The UK’s second largest mutual lender, the Yorkshire Building Society, has pledged that this year it intends to double its level of mortgage lending. Many experts are seeing this as a sign that the outlook is certainly set to improve in the UK property market for 2010.

The Yorkshire Building Society is set to acquire the Chelsea Building Society on the 1st April. Last year, the Yorkshire’s level of mortgage lending fell sharply, which its Chief Executive Iain Cornish put down to a need for increased caution as well as lower market demand for mortgages for house purchases.

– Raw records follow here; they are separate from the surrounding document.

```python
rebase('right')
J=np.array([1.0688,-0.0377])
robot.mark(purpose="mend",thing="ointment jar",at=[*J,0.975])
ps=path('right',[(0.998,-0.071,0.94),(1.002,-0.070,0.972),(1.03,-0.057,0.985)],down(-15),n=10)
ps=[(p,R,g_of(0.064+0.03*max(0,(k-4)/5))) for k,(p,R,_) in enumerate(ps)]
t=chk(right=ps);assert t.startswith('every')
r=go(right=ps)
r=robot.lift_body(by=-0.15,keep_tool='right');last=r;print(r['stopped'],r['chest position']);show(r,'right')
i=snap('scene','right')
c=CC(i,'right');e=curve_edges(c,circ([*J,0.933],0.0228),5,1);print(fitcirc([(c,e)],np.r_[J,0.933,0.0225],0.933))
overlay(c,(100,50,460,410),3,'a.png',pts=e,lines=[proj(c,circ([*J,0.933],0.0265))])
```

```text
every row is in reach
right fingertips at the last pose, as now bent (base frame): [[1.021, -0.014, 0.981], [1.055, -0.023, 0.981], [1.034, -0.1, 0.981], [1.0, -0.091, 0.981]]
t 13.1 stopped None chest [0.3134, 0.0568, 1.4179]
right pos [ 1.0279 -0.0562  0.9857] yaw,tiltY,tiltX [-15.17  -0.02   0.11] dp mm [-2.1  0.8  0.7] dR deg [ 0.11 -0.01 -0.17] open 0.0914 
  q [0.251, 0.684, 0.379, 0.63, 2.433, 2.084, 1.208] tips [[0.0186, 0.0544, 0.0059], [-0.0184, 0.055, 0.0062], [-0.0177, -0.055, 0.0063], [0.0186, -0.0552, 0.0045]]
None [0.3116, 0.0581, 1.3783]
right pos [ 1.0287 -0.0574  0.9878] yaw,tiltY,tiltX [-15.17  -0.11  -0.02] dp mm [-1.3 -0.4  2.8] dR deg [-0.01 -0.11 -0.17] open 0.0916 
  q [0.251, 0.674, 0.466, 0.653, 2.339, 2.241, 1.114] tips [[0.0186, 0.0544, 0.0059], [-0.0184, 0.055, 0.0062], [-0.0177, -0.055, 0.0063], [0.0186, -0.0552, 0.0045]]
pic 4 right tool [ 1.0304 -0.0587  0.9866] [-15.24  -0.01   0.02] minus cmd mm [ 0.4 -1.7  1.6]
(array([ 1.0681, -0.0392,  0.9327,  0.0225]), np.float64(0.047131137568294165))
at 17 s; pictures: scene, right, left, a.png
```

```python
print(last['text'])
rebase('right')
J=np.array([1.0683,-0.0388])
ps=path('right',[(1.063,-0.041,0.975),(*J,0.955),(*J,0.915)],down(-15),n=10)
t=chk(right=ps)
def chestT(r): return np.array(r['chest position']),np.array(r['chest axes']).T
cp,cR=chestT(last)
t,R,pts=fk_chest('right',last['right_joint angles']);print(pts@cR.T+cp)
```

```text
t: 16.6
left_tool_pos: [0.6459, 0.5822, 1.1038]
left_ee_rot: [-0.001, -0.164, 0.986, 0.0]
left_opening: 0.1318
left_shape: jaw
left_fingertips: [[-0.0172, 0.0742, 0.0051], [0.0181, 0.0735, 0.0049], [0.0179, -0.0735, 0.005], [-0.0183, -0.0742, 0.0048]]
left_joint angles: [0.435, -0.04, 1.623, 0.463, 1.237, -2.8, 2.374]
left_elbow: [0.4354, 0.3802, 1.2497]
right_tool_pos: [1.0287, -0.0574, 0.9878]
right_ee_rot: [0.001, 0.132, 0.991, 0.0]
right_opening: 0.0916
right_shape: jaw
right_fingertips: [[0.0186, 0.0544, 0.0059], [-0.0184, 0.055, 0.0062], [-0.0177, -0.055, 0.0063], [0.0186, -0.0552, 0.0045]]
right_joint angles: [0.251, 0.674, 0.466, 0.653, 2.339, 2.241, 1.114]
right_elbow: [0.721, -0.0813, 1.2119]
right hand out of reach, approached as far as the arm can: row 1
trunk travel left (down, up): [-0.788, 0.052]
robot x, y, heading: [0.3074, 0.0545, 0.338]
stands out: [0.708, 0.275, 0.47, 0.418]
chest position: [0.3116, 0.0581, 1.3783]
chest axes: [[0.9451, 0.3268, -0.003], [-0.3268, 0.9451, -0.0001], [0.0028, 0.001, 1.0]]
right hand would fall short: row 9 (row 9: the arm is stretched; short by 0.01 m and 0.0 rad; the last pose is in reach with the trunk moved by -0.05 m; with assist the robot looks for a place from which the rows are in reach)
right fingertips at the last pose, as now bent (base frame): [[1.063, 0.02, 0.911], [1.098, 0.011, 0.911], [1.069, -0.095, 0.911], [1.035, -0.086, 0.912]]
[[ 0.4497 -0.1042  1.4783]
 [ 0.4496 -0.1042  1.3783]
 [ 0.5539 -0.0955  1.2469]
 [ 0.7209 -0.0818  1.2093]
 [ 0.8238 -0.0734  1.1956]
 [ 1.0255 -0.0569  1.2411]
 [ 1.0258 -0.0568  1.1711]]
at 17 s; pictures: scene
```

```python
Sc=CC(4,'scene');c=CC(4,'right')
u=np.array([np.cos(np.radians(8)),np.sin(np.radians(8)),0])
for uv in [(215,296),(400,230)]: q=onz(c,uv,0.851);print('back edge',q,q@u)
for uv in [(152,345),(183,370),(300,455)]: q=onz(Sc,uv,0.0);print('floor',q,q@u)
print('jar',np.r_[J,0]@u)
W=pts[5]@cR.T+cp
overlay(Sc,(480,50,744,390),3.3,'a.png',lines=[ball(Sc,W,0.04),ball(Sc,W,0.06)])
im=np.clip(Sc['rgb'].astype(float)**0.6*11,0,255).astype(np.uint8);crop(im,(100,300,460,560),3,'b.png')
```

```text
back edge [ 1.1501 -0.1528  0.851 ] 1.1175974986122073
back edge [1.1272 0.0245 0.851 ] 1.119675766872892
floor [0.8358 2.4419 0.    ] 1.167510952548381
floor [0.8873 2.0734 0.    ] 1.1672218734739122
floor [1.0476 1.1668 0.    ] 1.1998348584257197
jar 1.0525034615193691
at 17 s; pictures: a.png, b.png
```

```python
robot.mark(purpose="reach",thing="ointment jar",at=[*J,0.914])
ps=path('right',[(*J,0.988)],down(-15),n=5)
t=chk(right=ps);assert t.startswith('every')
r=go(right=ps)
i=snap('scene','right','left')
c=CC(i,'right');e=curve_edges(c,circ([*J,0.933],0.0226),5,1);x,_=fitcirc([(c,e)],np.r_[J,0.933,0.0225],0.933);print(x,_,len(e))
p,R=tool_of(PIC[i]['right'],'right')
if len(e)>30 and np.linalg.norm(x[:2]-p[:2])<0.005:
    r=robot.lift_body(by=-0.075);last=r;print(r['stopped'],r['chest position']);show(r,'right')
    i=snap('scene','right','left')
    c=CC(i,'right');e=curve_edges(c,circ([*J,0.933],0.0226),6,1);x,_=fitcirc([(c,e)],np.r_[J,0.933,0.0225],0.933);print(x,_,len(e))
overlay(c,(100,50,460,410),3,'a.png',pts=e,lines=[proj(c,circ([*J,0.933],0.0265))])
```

The mutual mortgage lender also added in a report in the Financial Times that 92 per cent of its mortgage assets last year were funded by retail deposits. 2009 was a cautious year, but allow the building society to consolidate its assets. It reported an additional 250,000 new savings accounts were opened across the twelve month period and expects its bad debts to decrease considerably this year.

The company did report a pre-tax loss, but Cornish said that this was down to ensuring that it protected its savers from the cuts in the base interest rate in their entirety as well as ensuring they were offering competitive mortgage products to their existing borrowers – a strategy he feels will pay off.

The news on increased mortgage lending levels due from many mortgage lenders this year is great news for borrowers and mortgage advisors alike as they will have a greater choice of products for both house purchases and remortgages.